Mi mamá, que es la mejor madre del mundo y todos esos adjetivos calificativos que solemos decir de nuestras progenitoras, me enseñó muchas cosas que hicieron de mí la mujer que soy en la actualidad.
Puedo decir con orgullo que con ella aprendí a caminar, a leer y también algunas partes del cuerpo. Escribo “algunas” porque ahora que soy una persona adulta me doy cuenta de que editó tramos de mi anatomía humana.
A ver: lo primero que pude identificar de mi “yo” era donde quedaban los ojos, boca y nariz. Bajando por mi cuerpo le puse nombre a mis manos, dedos, señalaba donde quedaba la “barriguita” y desde aquí brincaba hasta las rodillas, algo pasaba en la zona media, era como un salto de página, perdida de señal o error de edición.
Nunca en casa escuché la palabra vulva o vagina. La referencia para hablar de esta “dimensión desconocida” se resumía en la frase: “eso no se toca“.
Cuando visitaba las casas de mis amigas, escuchaba cómo las madres de éstas se referían a “eso” como “flor” “cosita” “totonita” (esta última es una palabra muy usada en Venezuela) lo que me hacía sentir aún más confundida.
Yo tenía la orden de que si a “eso” le pasaba algo debía decírselo a mi mamá en el oído y nos escondíamos en algún lugar para revisar, pero por nada del mundo podía tocarlo y menos en público.
Recuerdo que una vez llegué del colegio, tendría como 7 años, y pregunté ¿mamá donde queda el vientre?. “Hija eso es parte del estómago”. Mi segunda pregunta fue ¿y la vagina? a lo que escuché “Betty es hora de bañarse para hacer la tarea”.
Paralelamente en el mundo de los niños de mi familia la cosa era totalmente distinta. Veía por ejemplo cómo los adultos -hombres y mujeres- sentían un inmenso orgullo cuando el varón reconocía el punto de hombría en su cuerpo, tenía permiso de tocarlo, jugar con él y hasta podía ser el tema central de alguna conversación casual. Solían hacer una especie de “dinámica chistosa” cuando le preguntaban al pequeño ¿para quién es eso? a lo que debía responder “Para las muchachas” . No tenían la orden de esconderse como en mi caso.
A pesar de que los tiempos han cambiando y de no juzgar a mi madre ni a mi familia por cómo abordaron ciertos temas, aún me sorprende ver tanto hermetismo sobre “las partes íntimas” de las niñas.

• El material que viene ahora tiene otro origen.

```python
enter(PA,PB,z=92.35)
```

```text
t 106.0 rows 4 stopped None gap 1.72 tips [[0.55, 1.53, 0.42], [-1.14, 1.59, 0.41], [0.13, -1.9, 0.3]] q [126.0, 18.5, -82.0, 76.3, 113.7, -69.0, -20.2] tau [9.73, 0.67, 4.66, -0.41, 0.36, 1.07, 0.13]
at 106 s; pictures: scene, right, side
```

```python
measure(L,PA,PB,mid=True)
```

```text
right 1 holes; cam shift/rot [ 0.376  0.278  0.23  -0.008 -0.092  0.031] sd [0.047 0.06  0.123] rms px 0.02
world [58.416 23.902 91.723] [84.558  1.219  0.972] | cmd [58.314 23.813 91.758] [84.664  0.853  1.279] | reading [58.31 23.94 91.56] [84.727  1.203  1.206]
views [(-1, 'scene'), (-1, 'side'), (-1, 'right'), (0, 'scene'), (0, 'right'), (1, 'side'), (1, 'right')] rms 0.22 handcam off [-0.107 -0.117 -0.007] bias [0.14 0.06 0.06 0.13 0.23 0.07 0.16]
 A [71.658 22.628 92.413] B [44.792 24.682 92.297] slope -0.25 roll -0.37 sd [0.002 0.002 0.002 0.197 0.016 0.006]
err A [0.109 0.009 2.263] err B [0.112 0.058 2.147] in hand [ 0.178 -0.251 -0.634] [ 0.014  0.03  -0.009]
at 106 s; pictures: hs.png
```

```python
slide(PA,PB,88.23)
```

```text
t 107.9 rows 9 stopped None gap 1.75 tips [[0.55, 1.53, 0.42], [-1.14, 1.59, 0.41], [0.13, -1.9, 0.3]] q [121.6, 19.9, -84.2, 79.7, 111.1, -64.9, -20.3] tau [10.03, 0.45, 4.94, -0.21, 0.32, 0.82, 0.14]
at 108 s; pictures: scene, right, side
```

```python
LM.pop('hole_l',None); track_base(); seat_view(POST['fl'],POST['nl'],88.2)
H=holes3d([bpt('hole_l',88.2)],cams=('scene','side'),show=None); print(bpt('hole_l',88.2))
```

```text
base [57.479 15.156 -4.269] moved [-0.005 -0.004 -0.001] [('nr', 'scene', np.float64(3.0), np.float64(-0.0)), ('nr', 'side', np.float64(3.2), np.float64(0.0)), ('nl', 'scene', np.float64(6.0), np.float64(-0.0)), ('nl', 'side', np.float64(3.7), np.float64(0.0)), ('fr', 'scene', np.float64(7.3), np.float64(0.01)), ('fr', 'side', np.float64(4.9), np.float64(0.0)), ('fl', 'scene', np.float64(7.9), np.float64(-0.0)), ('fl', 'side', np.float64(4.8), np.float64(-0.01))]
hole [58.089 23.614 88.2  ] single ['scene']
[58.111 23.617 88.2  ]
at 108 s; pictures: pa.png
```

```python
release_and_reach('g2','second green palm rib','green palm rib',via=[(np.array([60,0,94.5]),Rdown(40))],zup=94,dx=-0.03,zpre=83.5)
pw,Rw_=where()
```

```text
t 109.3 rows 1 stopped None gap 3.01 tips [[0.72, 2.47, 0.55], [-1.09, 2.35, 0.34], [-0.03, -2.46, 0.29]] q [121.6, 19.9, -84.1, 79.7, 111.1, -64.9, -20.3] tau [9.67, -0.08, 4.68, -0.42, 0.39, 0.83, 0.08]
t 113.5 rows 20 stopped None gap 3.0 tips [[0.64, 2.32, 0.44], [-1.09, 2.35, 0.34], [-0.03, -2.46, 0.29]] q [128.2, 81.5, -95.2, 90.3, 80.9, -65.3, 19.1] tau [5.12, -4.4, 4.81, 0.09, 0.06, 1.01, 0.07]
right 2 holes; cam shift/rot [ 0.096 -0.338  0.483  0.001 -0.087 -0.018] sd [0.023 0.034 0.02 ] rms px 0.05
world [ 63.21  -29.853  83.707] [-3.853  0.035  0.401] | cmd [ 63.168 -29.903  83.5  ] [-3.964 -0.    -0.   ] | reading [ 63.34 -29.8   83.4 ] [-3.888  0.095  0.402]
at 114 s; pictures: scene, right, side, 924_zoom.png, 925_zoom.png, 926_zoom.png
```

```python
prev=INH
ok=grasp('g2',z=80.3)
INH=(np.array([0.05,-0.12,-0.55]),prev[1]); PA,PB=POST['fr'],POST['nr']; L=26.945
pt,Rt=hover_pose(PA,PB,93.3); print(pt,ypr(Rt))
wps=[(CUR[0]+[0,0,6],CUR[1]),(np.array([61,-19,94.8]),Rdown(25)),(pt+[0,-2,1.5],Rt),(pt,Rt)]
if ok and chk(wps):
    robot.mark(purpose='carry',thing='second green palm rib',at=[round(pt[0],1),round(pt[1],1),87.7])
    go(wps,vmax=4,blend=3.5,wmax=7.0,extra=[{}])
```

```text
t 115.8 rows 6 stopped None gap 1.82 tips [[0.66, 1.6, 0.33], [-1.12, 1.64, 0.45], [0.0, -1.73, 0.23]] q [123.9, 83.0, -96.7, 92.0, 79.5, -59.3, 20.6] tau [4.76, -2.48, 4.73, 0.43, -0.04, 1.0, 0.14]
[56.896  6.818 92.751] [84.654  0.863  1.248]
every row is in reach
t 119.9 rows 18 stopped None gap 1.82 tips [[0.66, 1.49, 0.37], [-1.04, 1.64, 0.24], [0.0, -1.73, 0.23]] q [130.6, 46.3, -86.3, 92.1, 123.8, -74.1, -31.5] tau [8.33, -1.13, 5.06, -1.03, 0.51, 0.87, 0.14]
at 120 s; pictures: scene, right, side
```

Y no me refiero a explicarle a las pequeñas el tema escabroso del sexo. No, hablo de que muchas de mis amigas que se han convertido en madres son incapaces de decirle a sus pequeñas que “eso” se llama vulva. Sienten quizás que al hacerlo sus hijas perderán “la inocencia” y que ponerse nerviosas, balbucear y fingir demencia sobre esta parte del cuerpo las hará ver que están actuando de forma natural.
Nota mental: Lo que una madre no le explica a su hija en casa lo hará una “amiguita adelantada” en el colegio. Es algo como bíblico porque siempre sucede así.
Yo a mis 37 años caí como Condorito cuando la sobrina de una de mis mejores amigas, con tan solo 3 años, dijo con total naturalidad: “yo tengo vulva porque soy una niña”. Sentí admiración por cómo le han explicado a esta pequeña que “eso” forma parte de ella, que como otras partes del cuerpo no debe exponerse en público (porque uno no anda hurgándose la nariz delante de todo el mundo ¿cierto? pues bien, lo mismo ocurre con la vulva) y que definitivamente la connotación a las cosas se lo damos los adultos, bien sea para magnificarlas o simplemente verlas como algo normal del día a día.
Si queremos vivir en un mundo más igualitario para hombres y mujeres es necesario tomar conciencia que el primer paso se da desde casa. Puede resultar obvio, pero si aún persisten los favoritismos entre todo lo que tiene permitido hacer “el varón de la casa”, mientras que a la niña se le cita un listado completo de cosas que no debe hacer porque “no es de señoritas”, lamentablemente se seguirá profundizando ese pozo tenebroso por el que hoy muchas personas trabajamos para eliminarlo por completo.